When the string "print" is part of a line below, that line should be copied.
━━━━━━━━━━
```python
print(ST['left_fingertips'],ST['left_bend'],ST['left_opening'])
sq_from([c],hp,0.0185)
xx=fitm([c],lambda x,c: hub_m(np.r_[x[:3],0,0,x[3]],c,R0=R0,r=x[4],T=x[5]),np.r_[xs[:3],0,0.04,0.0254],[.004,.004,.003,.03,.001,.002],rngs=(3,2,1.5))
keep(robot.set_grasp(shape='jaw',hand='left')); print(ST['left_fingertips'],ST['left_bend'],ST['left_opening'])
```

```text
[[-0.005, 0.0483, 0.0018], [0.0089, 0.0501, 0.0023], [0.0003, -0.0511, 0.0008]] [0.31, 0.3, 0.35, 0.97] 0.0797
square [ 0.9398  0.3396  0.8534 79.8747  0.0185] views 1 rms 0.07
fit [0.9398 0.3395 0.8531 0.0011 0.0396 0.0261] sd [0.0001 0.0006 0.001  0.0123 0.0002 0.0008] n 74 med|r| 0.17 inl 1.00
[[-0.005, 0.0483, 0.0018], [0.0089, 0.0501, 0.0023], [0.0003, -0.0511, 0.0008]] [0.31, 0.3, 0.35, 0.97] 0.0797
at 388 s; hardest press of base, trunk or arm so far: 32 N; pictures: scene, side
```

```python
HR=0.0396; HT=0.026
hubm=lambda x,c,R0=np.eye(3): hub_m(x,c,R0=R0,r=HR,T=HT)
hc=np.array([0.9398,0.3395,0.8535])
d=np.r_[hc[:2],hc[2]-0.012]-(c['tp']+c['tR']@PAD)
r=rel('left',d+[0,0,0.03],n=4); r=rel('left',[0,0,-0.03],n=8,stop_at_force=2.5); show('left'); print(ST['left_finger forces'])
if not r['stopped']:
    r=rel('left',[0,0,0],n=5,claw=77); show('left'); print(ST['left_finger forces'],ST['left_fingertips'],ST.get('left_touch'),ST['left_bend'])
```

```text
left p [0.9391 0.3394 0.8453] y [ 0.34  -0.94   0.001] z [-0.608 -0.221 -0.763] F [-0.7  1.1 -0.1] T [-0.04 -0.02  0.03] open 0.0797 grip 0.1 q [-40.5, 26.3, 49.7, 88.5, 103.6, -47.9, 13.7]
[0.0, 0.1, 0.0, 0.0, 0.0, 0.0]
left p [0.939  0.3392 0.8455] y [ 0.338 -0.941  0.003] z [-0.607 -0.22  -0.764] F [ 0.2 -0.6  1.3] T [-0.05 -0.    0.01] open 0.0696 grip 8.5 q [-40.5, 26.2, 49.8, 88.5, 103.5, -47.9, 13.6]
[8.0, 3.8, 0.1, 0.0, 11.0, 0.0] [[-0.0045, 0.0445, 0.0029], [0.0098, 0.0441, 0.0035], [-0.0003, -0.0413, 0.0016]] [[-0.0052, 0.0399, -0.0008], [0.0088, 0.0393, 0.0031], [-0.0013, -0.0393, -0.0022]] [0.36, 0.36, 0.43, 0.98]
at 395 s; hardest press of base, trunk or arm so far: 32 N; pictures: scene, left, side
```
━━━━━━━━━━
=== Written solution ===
print(ST['left_fingertips'],ST['left_bend'],ST['left_opening'])
keep(robot.set_grasp(shape='jaw',hand='left')); print(ST['left_fingertips'],ST['left_bend'],ST['left_opening'])
r=rel('left',d+[0,0,0.03],n=4); r=rel('left',[0,0,-0.03],n=8,stop_at_force=2.5); show('left'); print(ST['left_finger forces'])
    r=rel('left',[0,0,0],n=5,claw=77); show('left'); print(ST['left_finger forces'],ST['left_fingertips'],ST.get('left_touch'),ST['left_bend'])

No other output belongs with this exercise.